Does XQuery fit all?
13:43, 19 Dec 2001 UTC | Eric van der Vlist

Jonathan Robie at XML 2001

While XQuery is usually considered an inappropriate tool for querying RDF collections or Topic Maps, Jonathan Robie demonstrated at XML 2001 that using XQuery functions over their normalized forms can be practical and not especially complex.

In his presentation, challengingly entitled "The Syntactic Web", Robie tries to reconcile the abstraction of the semantic world with its concrete syntactic representation:

This title was not chosen as a criticism of the semantic web, but to emphasize that there should be a straightforward syntactic representation of logical models so that general purpose tools can leverage the content of the semantic web. Syntax and semantics are not separate enterprises - they go hand in hand. Every syntax should have a clear underlying semantics, and every semantics should have a syntactic form that clearly expresses its underlying model.
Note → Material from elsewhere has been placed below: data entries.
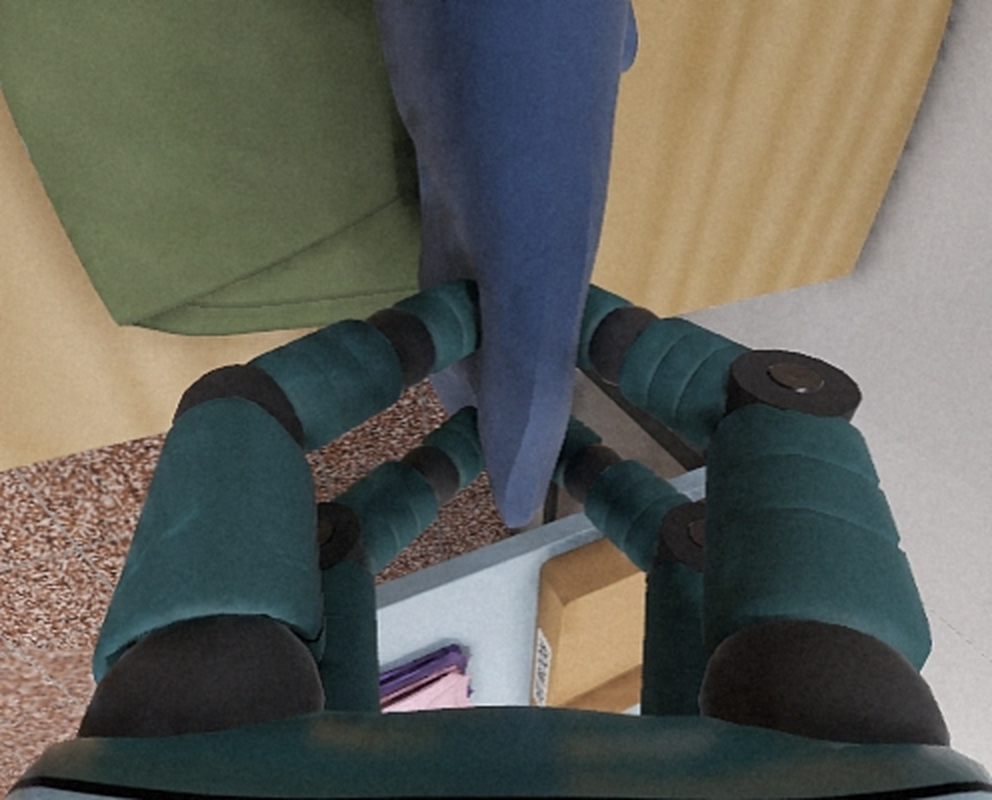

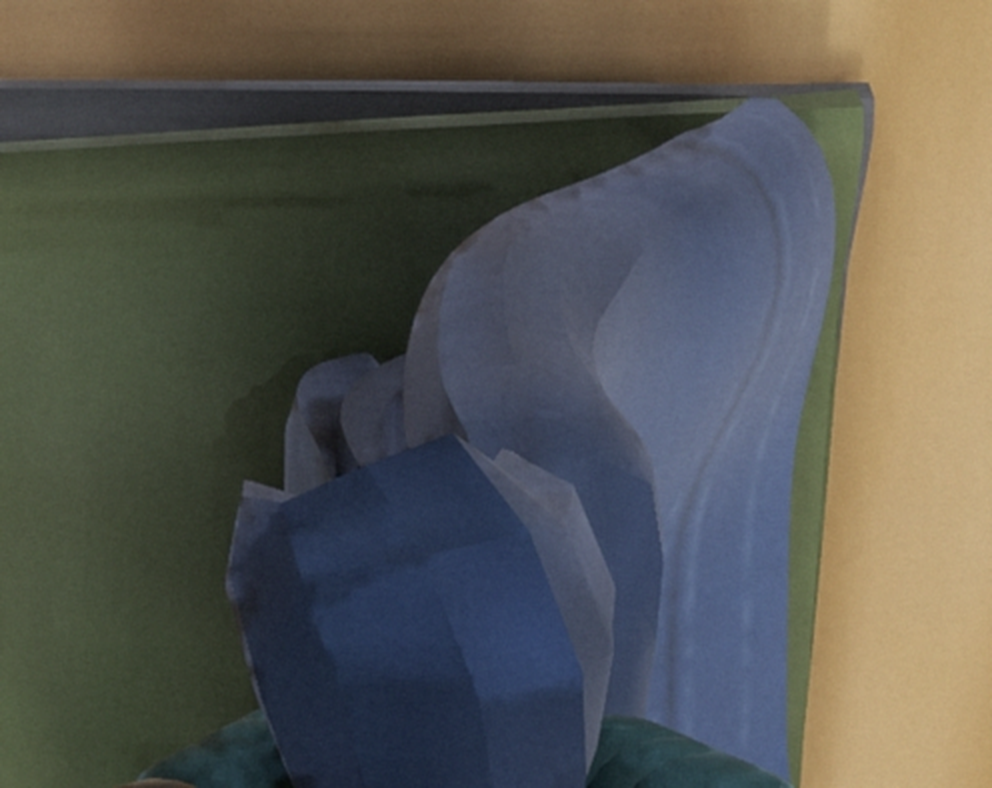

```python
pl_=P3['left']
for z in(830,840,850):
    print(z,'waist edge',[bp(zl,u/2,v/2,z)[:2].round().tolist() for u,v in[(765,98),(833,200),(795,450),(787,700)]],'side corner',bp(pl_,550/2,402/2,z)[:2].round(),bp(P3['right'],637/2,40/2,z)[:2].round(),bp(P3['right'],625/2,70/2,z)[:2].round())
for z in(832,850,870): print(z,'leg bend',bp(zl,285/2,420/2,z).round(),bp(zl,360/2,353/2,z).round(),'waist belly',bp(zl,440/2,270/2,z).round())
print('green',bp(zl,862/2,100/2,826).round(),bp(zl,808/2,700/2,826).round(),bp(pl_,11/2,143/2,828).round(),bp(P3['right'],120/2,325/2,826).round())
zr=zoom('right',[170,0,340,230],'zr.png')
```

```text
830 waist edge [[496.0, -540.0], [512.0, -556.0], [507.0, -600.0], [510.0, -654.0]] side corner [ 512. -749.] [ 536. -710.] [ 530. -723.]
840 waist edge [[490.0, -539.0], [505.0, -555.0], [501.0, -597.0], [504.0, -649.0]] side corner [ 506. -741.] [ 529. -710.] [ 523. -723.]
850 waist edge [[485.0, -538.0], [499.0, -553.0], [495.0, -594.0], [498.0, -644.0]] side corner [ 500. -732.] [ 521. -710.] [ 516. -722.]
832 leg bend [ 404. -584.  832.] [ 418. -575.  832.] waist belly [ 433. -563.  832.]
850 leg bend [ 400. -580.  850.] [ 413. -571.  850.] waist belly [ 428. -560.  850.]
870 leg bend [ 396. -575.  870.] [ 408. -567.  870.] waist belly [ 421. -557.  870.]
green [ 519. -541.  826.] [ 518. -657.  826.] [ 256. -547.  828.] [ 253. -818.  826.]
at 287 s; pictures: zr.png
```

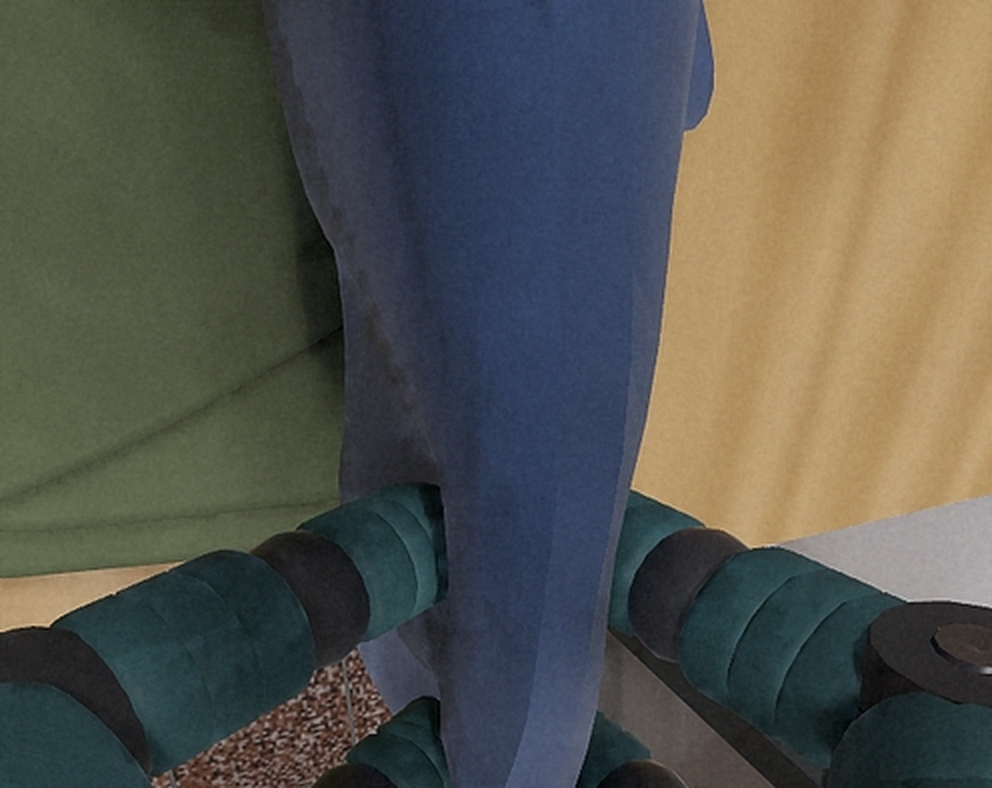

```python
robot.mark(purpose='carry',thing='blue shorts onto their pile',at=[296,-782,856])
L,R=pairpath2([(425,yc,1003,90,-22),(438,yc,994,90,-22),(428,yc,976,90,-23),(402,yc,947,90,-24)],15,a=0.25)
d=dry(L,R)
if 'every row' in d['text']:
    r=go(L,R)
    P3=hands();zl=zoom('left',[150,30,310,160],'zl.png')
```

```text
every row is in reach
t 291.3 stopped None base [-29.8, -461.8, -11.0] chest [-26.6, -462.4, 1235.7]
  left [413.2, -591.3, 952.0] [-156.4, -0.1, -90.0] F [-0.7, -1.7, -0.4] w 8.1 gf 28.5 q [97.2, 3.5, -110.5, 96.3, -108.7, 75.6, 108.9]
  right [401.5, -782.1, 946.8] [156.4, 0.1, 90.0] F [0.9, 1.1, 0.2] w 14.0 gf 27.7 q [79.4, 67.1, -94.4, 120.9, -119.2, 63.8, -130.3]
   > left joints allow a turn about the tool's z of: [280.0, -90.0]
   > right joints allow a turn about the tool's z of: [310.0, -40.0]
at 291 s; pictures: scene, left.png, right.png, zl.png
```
This should include schema-level information as well as instance-level information; for instance, our RDF internal format represents the entire RDF schema with assertions, making it possible for schema-level constructs to be evaluated in XQuery.

Having defined normalized XML representations for both RDF and Topic Maps, Robie created some simple XQuery functions to manipulate high level concepts of each language and to perform the "joins". He showed that when using these functions over the normalized representations XQuery queries were practical, readable and had roughly the same level of complexity as those written with specialized languages.

Acknowledging the help of a number of RDF and Topic Map experts, Robie noted: "they do not all agree with the conclusions I have drawn".